А ещё у Скотти в инженерной есть небольшой, но превосходный дистиллятор. И это на время помогает ему скрыть от Леонарда, что он положил глаз на старшую сестру. На время.
— Мне чхать на то, что они там делают после смены, но эту королевскую задницу я вижу чаще, чем собственных работников! А я-то раньше думал, что кроме тебя никто не пускается на такие ухищрения, чтобы попасть в медотсек! — рявкает он однажды, отбрасывая руку Кирка, которая потянулась к его ширинке.
Джим недовольно поджимает губы, когда его внимание отвлекают от настойчивых попыток раздеть Маккоя.
— Что?
— О! Аллилуйя! Ты наконец-то обратил на меня внимание! Я не шучу, я говорю об этом психе, Скотти! Он вьётся около Чепел, как пчела около мёда, и я уже устал от этого. Или ты скажешь ему держаться подальше от моего медотсека, пока он глаза не сломал, — говорит Маккой, скрещивая руки на груди и стараясь держаться уверенно, в то время как Кирк смотрит на него, сузив глаза, — или в следующий раз, когда он будет крутиться там, я позабочусь, чтобы ломаться было нечему.
— Знаешь, Маккой, это очень смахивает на приказ. — Голос Кирка спокоен, но таит в себе опасность.
Маккой видел, как люди намного старше самого Джима поджимали хвосты, услышав подобный тон.
— Я не собираюсь меряться с тобой членами, Кирк, — рычит Леонард. — Я просто хочу, чтобы Скотти держался подальше от медотсека хотя бы несколько часов в сутки.
Кирк прислоняется спиной к стене и кладёт руки на плоть Маккоя, оглаживая через тонкую ткань брюк. Леонард стремительно вытаскивает кинжал, а затем не менее быстро приставляет его к боку Кирка.
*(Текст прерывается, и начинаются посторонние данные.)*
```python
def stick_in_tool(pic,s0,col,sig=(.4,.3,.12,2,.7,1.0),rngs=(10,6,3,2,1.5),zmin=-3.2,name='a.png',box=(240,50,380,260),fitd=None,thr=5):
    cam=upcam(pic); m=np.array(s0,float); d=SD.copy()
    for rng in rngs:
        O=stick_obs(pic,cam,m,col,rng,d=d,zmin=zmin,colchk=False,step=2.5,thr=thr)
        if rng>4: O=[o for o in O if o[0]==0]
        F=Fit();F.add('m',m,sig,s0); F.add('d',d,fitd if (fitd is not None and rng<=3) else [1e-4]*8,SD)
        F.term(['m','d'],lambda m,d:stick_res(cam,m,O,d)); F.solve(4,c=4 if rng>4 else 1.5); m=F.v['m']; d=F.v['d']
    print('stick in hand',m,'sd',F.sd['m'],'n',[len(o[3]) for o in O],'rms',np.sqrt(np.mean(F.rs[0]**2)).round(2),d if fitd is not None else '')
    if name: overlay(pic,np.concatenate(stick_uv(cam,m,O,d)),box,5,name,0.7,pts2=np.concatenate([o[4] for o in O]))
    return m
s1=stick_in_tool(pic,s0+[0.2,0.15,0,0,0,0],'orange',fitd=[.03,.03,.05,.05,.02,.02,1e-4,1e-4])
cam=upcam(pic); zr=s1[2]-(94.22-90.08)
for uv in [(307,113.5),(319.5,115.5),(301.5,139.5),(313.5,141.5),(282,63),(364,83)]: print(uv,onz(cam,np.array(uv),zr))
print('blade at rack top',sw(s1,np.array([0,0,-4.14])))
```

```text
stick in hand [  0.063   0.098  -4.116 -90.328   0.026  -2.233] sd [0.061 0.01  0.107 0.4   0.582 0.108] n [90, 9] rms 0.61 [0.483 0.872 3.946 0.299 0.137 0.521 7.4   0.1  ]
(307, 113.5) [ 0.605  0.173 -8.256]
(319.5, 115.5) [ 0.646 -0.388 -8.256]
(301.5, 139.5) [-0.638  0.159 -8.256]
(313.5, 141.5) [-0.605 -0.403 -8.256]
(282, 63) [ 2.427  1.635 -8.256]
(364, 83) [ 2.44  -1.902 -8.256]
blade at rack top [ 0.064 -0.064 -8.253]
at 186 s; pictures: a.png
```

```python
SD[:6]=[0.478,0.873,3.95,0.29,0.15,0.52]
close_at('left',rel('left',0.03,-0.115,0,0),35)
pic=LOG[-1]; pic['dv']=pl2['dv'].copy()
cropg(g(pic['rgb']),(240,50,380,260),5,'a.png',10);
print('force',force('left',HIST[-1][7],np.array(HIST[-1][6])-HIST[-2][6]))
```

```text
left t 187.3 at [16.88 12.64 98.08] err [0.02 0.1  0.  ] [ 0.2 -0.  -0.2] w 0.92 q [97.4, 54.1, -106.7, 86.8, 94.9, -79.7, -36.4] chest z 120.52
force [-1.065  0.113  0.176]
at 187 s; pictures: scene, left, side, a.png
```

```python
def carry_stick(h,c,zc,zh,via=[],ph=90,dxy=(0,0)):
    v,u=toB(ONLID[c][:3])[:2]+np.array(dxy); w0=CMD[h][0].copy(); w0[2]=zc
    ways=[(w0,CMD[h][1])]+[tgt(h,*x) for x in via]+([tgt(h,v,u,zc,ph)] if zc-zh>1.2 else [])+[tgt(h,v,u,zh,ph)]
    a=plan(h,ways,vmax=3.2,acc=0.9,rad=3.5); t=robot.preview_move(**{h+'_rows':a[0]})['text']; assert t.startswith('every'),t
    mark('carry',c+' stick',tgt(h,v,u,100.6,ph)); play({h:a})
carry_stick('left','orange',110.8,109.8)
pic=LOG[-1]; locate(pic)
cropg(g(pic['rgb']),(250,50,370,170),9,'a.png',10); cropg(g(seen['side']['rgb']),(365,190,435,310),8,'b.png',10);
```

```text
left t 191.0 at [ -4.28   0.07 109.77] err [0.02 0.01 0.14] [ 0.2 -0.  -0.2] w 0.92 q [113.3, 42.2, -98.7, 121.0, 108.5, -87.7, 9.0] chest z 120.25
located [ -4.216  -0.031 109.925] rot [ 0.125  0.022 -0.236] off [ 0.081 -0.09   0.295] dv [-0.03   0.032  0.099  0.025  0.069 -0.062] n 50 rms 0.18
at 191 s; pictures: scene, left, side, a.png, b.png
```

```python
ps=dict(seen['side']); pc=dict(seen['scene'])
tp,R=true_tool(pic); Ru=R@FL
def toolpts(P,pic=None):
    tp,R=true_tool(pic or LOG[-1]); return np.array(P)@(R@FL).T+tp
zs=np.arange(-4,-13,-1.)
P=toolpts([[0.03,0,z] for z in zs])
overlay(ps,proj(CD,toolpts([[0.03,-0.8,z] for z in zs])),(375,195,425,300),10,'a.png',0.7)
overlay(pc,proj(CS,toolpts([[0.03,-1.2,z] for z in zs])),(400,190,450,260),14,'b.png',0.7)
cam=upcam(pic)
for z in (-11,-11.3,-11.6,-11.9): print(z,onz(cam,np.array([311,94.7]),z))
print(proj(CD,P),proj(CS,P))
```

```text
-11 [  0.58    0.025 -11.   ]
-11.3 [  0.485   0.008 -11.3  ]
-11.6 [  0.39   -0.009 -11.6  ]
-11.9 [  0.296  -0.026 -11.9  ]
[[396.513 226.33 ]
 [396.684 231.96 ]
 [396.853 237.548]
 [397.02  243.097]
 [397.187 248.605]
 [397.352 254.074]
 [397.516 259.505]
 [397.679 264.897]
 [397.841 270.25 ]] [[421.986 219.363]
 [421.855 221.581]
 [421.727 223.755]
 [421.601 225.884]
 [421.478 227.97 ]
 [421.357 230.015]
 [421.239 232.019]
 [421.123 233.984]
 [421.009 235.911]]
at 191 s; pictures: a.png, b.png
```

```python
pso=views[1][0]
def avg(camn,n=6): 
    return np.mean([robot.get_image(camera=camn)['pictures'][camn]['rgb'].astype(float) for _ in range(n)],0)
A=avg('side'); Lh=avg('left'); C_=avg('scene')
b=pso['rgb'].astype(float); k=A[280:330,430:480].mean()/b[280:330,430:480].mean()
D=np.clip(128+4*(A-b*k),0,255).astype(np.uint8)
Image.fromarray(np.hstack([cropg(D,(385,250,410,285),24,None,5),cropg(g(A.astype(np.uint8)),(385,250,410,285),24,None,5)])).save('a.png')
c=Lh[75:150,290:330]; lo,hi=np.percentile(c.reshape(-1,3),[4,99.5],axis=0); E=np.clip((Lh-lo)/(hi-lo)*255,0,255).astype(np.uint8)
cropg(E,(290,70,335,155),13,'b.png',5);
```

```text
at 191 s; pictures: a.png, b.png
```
Улыбка Джима становится шире, но его губы по-прежнему плотно сомкнуты. Он легонько сжимает член Маккоя. Впрочем, Леонард и не пытается скрыть, что у него почти стоит.
Подавшись вперед, Кирк заставляет кинжал Маккоя вонзиться в себя. И Леонард позволяет ему это. Чуть-чуть, чтобы появилось немного крови. Губы Джима в сантиметре от его собственных.
— Знаешь, а ведь они уже трахались в твоём офисе. Скотти мне говорил. — Кирк облизывает губы. — И не один раз.
Леонард поворачивает кинжал, заставляя Кирка недовольно зашипеть. Его глаза кажутся удивительно яркими, когда он так близко и смотрит в упор на Маккоя, а его ладонь начинает двигаться вдоль члена доктора, заставляя его мгновенно затвердеть. С рычанием, Маккой позволяет кинжалу упасть на пол и разрывает одежду Кирка, безжалостно кусая его губы.
Смех Кирка колокольчиками звучит в его ушах, когда Леонард валит его на пол.
* * *
Маккою кажется, что Скотти — это последняя часть паззла, собираемого Кирком. Он рожден для того, чтобы быть капитаном, Маккой видел это ещё тогда, когда он спустился на пятую палубу «Фаррагута». Голод, живущий в глазах Кирка, придает его взгляду остроту и резкость.
Особенно ярко этот голод заметен во время битвы с корбинами.
Кирк смеётся от души, глядя, как Скотти с изящной жестокостью убивает двух тварей с кулаками, похожими на камни. Маккой даже думает, что один из них, наверное, ещё живой. На его губах пузырится кровь, а глаза закатываются в предсмертной агонии.
Скотти притягивает к себе Чепел с такой яростью и целует так собственнически, что Леонард мог бы почувствовать себя неловко, если бы ему было не наплевать. Или если бы они не трахались в компании друг друга больше, чем один раз.
Отсмеявшись, Кирк обнимает Маккоя за плечи, и Леонард позволяет ему. Голубые глаза Джима блестят, они полны любопытства, жестокости и странной одухотворенности. Маккой чувствует, как внутри что-то сжимается, и, возвращаясь мыслями назад, он с удивлением понимает, что ещё тогда, спустя три месяца общения с Кирком, когда он узнал всех его офицеров, он понимал, что они станут командой Джима. Что они будут непобедимыми. И они уженепобедимы.
Хотя Кирк, конечно, не успокоится.
Интересно, кто-нибудь ещё понял это?